As you can see, smaller values of $\gamma$ improve the confidence bound when many observations are (nearly) zero. The Kaplan-Wald method is quite competitive with Continuous Penny Sampling in this case when $\gamma = 0.1$.

In [6]:
# Nonstandard mixture: a pointmass at 1 and a uniform[0,1]
ns = np.array([25, 50, 100, 400])  # sample sizes
ps = np.array([0.9, 0.99, 0.999])    # mixture fraction, weight of pointmass
alpha = 0.05  # 1- (confidence level)
reps = int(1.0e4) # just for demonstration
gamma = np.array([0.01, 0.1, 0.5, 0.9, 0.999])  # tuning constant in Kaplan-Wald
xtol = 1.0e-12

cols = ['mass at 1', 'sample size']
cols.extend(['KW cov ' + str(g) for g in gamma])
cols.extend(['KW low ' + str(g) for g in gamma])

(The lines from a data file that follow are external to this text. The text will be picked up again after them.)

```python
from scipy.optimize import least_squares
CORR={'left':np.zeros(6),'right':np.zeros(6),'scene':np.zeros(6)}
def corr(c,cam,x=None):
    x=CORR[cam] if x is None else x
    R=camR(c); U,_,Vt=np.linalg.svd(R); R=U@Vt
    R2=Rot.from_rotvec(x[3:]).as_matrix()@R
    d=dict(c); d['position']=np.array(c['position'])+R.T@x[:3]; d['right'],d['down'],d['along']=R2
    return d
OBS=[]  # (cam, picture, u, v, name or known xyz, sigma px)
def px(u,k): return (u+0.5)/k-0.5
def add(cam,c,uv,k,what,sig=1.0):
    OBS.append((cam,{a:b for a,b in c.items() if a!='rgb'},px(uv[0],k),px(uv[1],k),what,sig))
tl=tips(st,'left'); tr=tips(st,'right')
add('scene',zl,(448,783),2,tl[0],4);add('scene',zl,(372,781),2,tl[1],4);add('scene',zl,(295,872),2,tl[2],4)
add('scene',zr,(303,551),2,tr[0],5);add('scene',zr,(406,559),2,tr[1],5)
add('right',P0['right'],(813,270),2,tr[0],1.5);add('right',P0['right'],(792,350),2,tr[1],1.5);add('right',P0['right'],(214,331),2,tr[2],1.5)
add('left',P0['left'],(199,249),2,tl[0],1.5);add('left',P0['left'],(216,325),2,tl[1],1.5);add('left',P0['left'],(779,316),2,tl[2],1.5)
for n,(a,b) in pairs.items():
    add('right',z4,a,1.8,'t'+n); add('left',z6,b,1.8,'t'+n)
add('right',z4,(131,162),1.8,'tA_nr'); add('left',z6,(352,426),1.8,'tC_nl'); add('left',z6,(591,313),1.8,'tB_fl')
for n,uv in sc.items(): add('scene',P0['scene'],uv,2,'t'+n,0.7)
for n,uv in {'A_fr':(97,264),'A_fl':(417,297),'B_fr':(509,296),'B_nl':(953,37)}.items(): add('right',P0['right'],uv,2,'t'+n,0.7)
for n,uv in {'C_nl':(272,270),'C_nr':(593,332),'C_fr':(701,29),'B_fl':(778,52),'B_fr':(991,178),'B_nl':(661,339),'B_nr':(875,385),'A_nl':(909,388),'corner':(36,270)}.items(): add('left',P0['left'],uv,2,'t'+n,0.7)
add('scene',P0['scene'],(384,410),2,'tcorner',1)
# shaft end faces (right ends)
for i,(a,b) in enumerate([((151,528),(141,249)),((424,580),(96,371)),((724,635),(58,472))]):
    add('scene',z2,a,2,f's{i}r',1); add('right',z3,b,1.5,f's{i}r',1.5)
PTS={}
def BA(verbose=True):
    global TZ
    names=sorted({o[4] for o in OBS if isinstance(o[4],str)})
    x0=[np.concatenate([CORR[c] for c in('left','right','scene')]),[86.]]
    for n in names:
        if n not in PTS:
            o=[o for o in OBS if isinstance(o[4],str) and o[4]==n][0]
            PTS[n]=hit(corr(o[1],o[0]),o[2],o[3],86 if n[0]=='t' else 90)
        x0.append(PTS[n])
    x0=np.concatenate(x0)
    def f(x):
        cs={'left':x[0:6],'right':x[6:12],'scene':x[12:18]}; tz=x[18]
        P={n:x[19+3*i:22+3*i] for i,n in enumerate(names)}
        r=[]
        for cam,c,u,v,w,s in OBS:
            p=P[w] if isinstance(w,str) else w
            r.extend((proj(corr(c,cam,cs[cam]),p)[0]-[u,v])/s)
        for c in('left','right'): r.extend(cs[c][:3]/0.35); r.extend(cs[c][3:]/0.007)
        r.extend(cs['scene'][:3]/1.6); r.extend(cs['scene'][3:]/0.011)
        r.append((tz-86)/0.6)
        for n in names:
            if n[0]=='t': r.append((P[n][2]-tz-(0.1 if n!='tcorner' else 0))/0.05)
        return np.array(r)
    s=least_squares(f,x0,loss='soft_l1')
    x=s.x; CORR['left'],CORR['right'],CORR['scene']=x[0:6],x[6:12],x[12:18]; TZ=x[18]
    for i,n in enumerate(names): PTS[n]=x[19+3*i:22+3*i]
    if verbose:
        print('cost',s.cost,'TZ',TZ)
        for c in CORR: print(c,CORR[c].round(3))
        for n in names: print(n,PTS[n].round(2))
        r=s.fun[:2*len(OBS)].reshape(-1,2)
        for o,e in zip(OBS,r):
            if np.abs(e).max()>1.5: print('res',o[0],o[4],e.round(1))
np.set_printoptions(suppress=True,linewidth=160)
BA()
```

simTable = pd.DataFrame(columns=cols)

for p in ps:
    popMean = (1-p)*0.5 + p
    for n in ns:
        covK = np.zeros(len(gamma))
        lowK = np.zeros(len(gamma))

        for rep in range(int(reps)):
            sam = np.random.uniform(size=n)
            ptMass = np.random.uniform(size=n)
            pennies = np.random.uniform(size=n)
            sam[ptMass < p] = 1.0
            samMean = np.mean(sam)
            #
            for i in range(len(gamma)):
                kLow = kaplanWaldLowerCI(sam, cl = 1-alpha, gamma = gamma[i], xtol = xtol)
                covK[i] += (kLow <= popMean)
                lowK[i] += kLow
            #
            
        theRow = [p, n]
        theRow.extend([str(100*float(covK[i])/float(reps)) + '%' for i in range(len(gamma))])
        theRow.extend([str(round(lowK[i]/float(reps),4)) for i in range(len(gamma))])
        simTable.loc[len(simTable)] = theRow
#
ansStr =  '<h3>Simulated coverage probability and expected lengths of one-sided nonparametric confidence intervals ' +\
          'mixture of U[0,1] and pointmass at 1</h3>' +\
          '<strong>Nominal coverage probability ' + str(100*(1-alpha)) +\
          '%</strong>. <br /><strong>Estimated from ' + str(int(reps)) + ' replications.</strong>'

display(HTML(ansStr))
display(simTable)

Simulated coverage probability and expected lengths of one-sided nonparametric confidence intervals mixture of U[0,1] and pointmass at 1

Nominal coverage probability 95.0%.
Estimated from 10000 replications.
mass at 1 sample size KW cov 0.01 KW cov 0.1 KW cov 0.5 KW cov 0.9 KW cov 0.999 KW low 0.01 KW low 0.1 KW low 0.5 KW low 0.9 KW low 0.999
0 0.900 25.0 100.0% 100.0% 100.0% 100.0% 100.0% 0.069 0.4164 0.7496 0.8145 0.8193
1 0.900 50.0 100.0% 100.0% 100.0% 100.0% 100.0% 0.1322 0.5859 0.8383 0.8707 0.8699
2 0.900 100.0 100.0% 100.0% 100.0% 98.33% 97.6% 0.2349 0.7269 0.888 0.899 0.8938
3 0.900 400.0 100.0% 100.0% 98.08% 96.18% 96.67% 0.5422 0.8824 0.928 0.9067 0.8941
4 0.990 25.0 100.0% 100.0% 100.0% 100.0% 100.0% 0.0724 0.4375 0.7921 0.8696 0.8798
5 0.990 50.0 100.0% 100.0% 100.0% 100.0% 100.0% 0.1386 0.6149 0.8846 0.9288 0.934
6 0.990 100.0 100.0% 100.0% 100.0% 100.0% 100.0% 0.2462 0.7628 0.9372 0.9605 0.9629
7 0.990 400.0 100.0% 100.0% 100.0% 100.0% 100.0% 0.568 0.9253 0.9795 0.9848 0.9848
8 0.999 25.0 100.0% 100.0% 100.0% 100.0% 100.0% 0.0728 0.4397 0.7965 0.8754 0.8862
9 0.999 50.0 100.0% 100.0% 100.0% 100.0% 100.0% 0.1393 0.6179 0.8896 0.9351 0.9411
10 0.999 100.0 100.0% 100.0% 100.0% 100.0% 100.0% 0.2473 0.7664 0.9421 0.9666 0.9697
11 0.999 400.0 100.0% 100.0% 100.0% 100.0% 100.0% 0.5706 0.9296 0.9847 0.9911 0.9918

However, using a small value of $\gamma$ hurts the confidence bound—at least for small sample sizes—when $x$ tends to have few values near zero.